Según Melba, quien estudió educación especial y fonoaudiología, después de que grabaran en el museo un programa paranormal dirigido por Rafael Taibo y Ayda Valencia, pudo comprender mejor qué entidades se han ido, han llegado y permanecen en el lugar.
Para ella, estas son las causantes del electromagnetismo existente y de muchos sucesos extraños que ocurren en cada visita, como que los bombillos exploten de repente, que se quemen los celulares o empiecen a fallar, que la gente se caiga, entre otras experiencias que ha tenido que vivir.
De hecho, cuenta que antes las bombillas que iluminaban el museo eran grandes y antiguas, y un día que un grupo de personas visitó el museo ella les pidió que a la sala tres, donde se encuentran los famosos fetos con malformaciones congénitas, no ingresaran cámaras; sin embargo, una persona de esas no asistió a su recomendación y empezó a tomar fotos, cuando de la nada una de las bombillas explotó y los vidrios cayeron justo sobre la cabeza de Melba clavándose en su cuero cabelludo, haciéndola sangrar y teniendo que irse en ambulancia para el hospital.
— Se me está parando la grabación, mira. De la nada— le digo con incredulidad y al mismo tiempo con una especie de pasmo que me empieza a recorrer el cuerpo.
— Te la paran, están diciendo ya no más— me responde Melba sin titubear.
Tras la muerte del Dr. León después de sufrir un infarto en el 2020 a la edad de 86 años, su hija Melba es quien ha estado a cargo del museo y lo mantiene con vida. Unos años atrás había ido con su padre a una notaría y le había pedido que oficializara el traspaso del lugar a su nombre, para poder operar correctamente.
Y aunque fue difícil para el doctor, porque era el trabajo de su vida y no quería desapegarse de su obra, sabía que su legado no estaría en mejores manos, entonces firmó y le dijo “Mija, esto es suyo”.

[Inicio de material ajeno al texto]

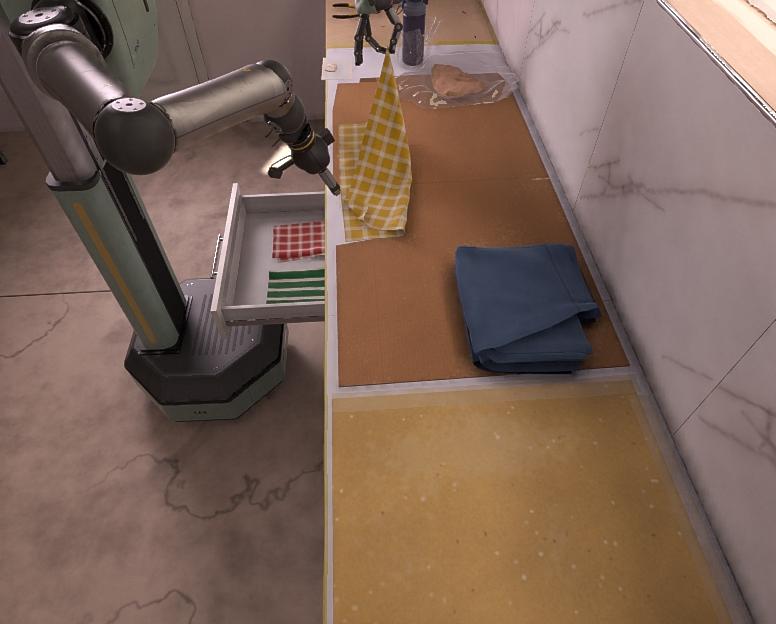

El Dr. Alfredo León Fernández, no obstante, nunca dejó de trabajar y hasta los últimos días de su muerte, ya muy frágil, mantenía en su taller diseccionando tejidos y trabajando en sus últimas piezas.
A meses de cumplir 50 años del museo, el 3 de agosto, Melba sueña con su traslado a otro lugar de la ciudad, mientras tanto constantemente está guardando y sacando piezas para que nunca la exposición y la experiencia de los visitantes sea la misma, se ha convertido en una curadora experta de manera autodidacta.
Ha aprendido a respetar a las entidades que asegura permanecen en el lugar, les habla, les pide permiso, hasta las trata con un singular cariño, al final de cuentas ella es ahora su custodia.